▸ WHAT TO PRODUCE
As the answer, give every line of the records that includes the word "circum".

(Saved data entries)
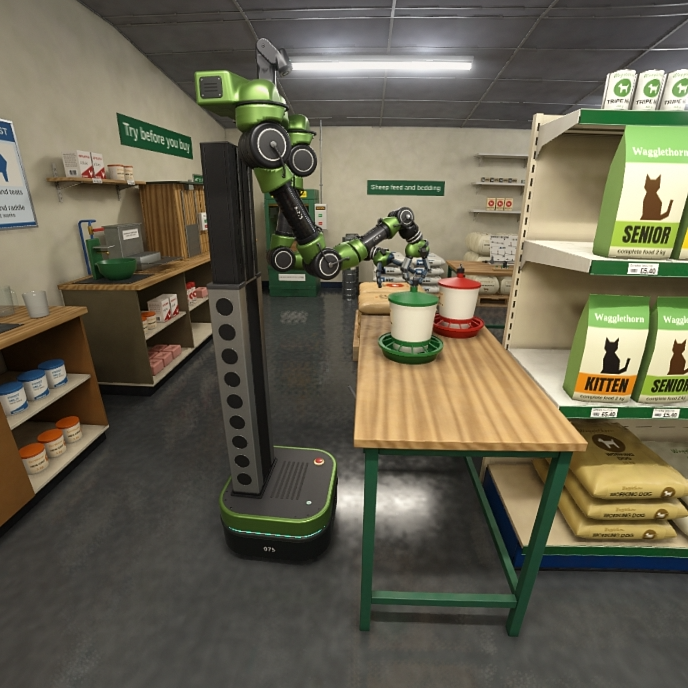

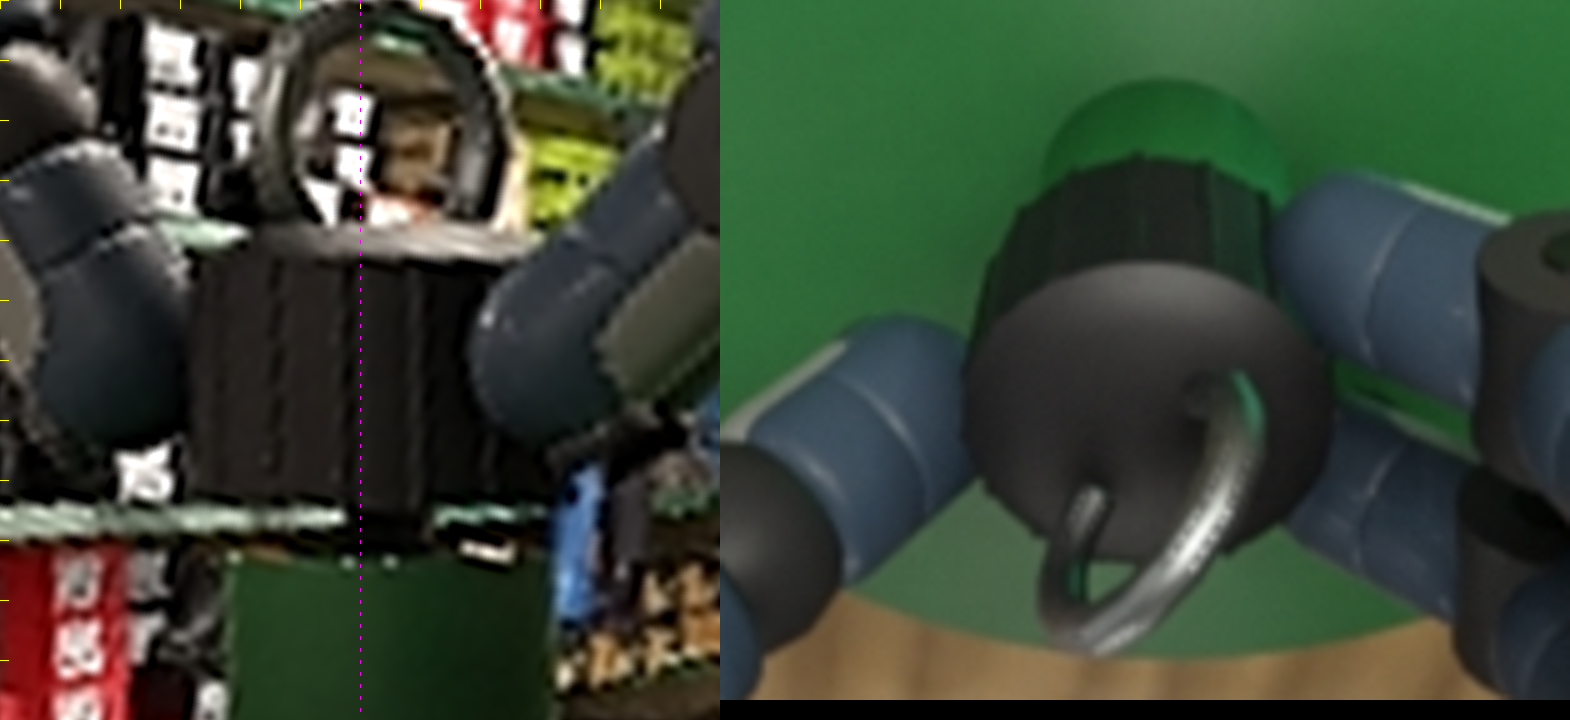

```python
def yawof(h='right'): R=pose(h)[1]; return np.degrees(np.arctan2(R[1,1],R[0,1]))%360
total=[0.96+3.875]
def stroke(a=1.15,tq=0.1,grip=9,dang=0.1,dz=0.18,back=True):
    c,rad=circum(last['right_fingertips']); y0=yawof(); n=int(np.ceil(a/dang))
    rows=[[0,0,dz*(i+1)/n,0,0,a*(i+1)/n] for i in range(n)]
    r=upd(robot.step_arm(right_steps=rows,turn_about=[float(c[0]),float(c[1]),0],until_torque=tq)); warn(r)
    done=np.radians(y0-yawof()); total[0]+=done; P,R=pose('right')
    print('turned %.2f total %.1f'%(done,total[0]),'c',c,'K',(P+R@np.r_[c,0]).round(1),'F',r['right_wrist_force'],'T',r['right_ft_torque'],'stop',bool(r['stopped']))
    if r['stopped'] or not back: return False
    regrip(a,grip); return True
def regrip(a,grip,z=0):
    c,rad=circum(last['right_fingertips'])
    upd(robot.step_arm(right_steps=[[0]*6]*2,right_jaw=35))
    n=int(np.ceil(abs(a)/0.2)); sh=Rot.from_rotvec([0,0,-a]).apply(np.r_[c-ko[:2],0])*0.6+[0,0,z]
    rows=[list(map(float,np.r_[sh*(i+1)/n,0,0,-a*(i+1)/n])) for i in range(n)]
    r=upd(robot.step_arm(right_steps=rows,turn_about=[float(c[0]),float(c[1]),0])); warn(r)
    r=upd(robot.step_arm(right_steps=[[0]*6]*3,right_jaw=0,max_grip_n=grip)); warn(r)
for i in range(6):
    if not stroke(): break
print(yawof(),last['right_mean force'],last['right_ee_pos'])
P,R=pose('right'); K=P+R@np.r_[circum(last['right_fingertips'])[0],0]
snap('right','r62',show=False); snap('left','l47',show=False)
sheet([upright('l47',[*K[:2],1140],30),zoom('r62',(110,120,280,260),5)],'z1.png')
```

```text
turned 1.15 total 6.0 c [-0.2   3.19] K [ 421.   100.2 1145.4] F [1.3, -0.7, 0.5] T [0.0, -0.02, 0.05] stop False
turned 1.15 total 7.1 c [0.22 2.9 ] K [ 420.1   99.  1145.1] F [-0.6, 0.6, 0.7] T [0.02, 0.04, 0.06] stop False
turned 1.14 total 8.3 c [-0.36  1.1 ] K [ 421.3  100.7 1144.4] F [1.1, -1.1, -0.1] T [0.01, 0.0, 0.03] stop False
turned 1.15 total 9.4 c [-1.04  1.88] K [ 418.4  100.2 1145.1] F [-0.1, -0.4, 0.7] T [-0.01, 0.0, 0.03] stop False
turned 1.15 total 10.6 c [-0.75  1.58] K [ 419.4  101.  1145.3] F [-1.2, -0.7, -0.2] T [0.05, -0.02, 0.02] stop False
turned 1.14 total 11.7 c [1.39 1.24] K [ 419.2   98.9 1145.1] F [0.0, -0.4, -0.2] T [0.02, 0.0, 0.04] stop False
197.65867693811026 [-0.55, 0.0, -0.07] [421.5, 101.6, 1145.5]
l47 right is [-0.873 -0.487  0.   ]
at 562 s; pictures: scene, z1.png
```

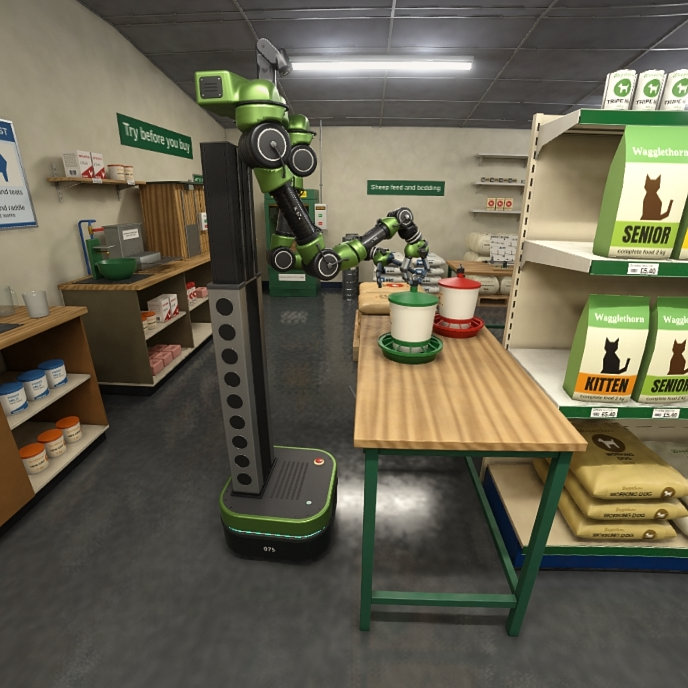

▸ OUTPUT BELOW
    c,rad=circum(last['right_fingertips']); y0=yawof(); n=int(np.ceil(a/dang))
    c,rad=circum(last['right_fingertips'])
P,R=pose('right'); K=P+R@np.r_[circum(last['right_fingertips'])[0],0]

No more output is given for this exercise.